This shift in focus might make sense. The story about Green is a version of the sort of example originally developed by Frankfurt. (Such examples are generally called Frankfurt cases.) Unfortunately, though, Italia doesn’t explain the point of Frankfurt cases. Instead, she skips to explaining Frankfurt’s theory of autonomy, which is that we’re free as long as our actions line up with our higher-order desires (roughly, we’re not just doing what we want to do, we’re doing what we want to want to do) and relates this to Sam Harris’ uncharitable summary of compatibilism: “A puppet is free as long as he loves his strings.”
The Point of Frankfurt Cases
One common objection to compatibilism goes something like this:
Isn’t your idea of freedom just playing with words? You say that there’s a way of understanding the word that makes it possible for an action to be both free and determined. Well, maybe there is. Words and phrases like free and can and able to are a bit ambiguous. (Think about the old joke about the man with his hand in a cast, who asks his doctor whether he’ll be able to play the piano when the cast is taken off.) But I don’t care about those semantic games. I care about the kind of free will I thought I had before the discussion started.
Well, at least one of the ideas that we pre-philosophically have about free will is that we can only be morally responsible for our actions—we can only deserve praise or blame for them—if we performed those actions of our own free will. The point of Frankfurt cases is to show that we can have this kind of free will, even if we don’t have free will in the sense of being free to do otherwise.
Note that this isn’t an analogy. The idea isn’t that the neuroscientist waiting in the wings to interfere with Green’s brain chemistry if he needs to—and remember that he doesn’t interfere because he doesn’t need to—is somehow similar to deterministic processes of cause and effect resulting in actions in the normal case. The idea, rather, is that, if you can acknowledge in this hypothetical that Green is free in the sense of performing the action of his own free will and therefore is responsible for it even though he isn’t free in the sense of being free to do otherwise (if he’d been about to do otherwise, the neuroscientists would have intervened), then you’ve acknowledged that these two kinds of freedom are different and that it’s at least possible for them to come apart. Once you’ve acknowledged that, you can’t just help yourself to the assumption that Premise Two is correct when you’re arguing for the incompatibility of determinism and free will.
Frankfurt and Fischer on What Free Will Is
To be a semi-compatibilist is to say that the freedom to do otherwise isn’t the kind of free will that matters for moral responsibility.
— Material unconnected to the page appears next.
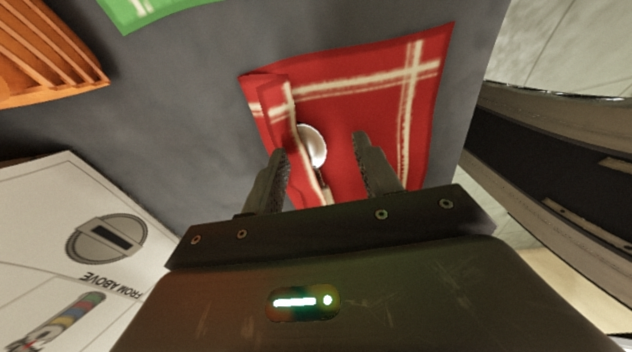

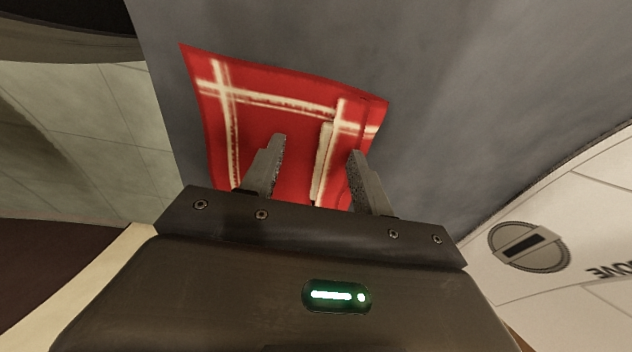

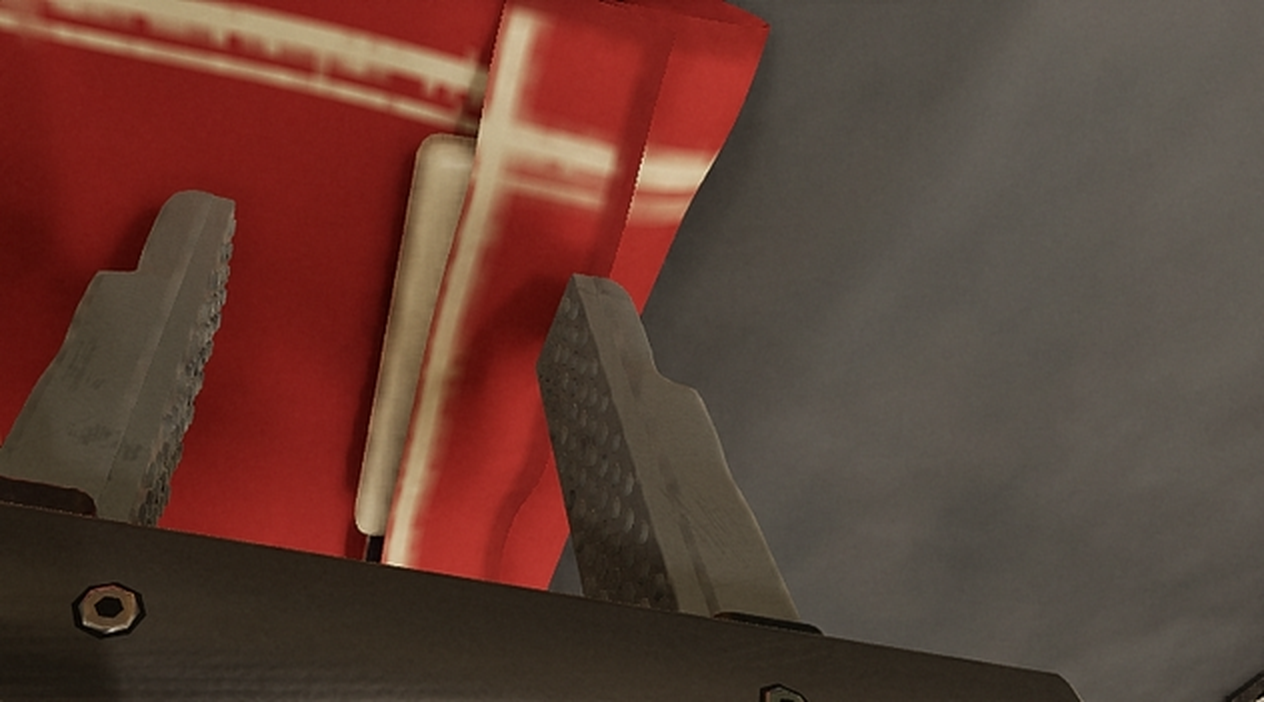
This is a purely negative claim, though, and it’s compatible with various very different theories about what kind of control does matter for moral responsibility.
We’ve already seen Frankfurt’s answer. That answer has at least a few things going for it. It helps us explain, for example, why we think that adult human beings who aren’t suffering from mental illness or severe cognitive deficiencies are responsible for their actions and dogs, for example, are not. Dogs don’t have the mental complexity required to have higher order desires—desires about desires.
Even so, there’s something quite unsatisfying about Frankfurt’s answer. Remember that everyone—Frankfurt, Fischer, other kinds of compatibilists, incompatibilists, everyone—would agree that Green wouldn’t be morally responsible for his action if the neuroscientist had altered his brain chemistry to make sure he saved the child. Green at that point would be no more praiseworthy than a robot programmed to save drowning children. Frankfurt can explain this by saying that if someone is being manipulated to want to act in a certain way, they’re not acting in the way they want to want to act. But what if the neuroscientist had done a more thorough job and altered Green’s brain chemistry such that he not only wanted to save the child but wanted to want to save the child? If Frankfurt would be forced to say Green is free and responsible in that case, Sam Harris’ puppet analogy might be apt.
Let’s turn then, to Fischer’s theory of free will. Here’s how I summarized this view (and an important twist on it) in a recent article in Quillette:
Fischer’s idea is that, even in a deterministic world where we aren’t free to do otherwise, we have ‘guidance control’ over our actions just so long as we’re appropriately ‘reasons-responsive’—that is to say, we understand reasons for and against possible courses of action and we’re at least somewhat moved by such reasons. Building on Fischer’s idea, Ryan Lake argues in his doctoral dissertation, No Fate But What We Make: A Defense of the Compatibility of Freedom and Causal Determinism, that the reasons that move us must be our reasons in order for us to be exercising the guidance control necessary for moral responsibility.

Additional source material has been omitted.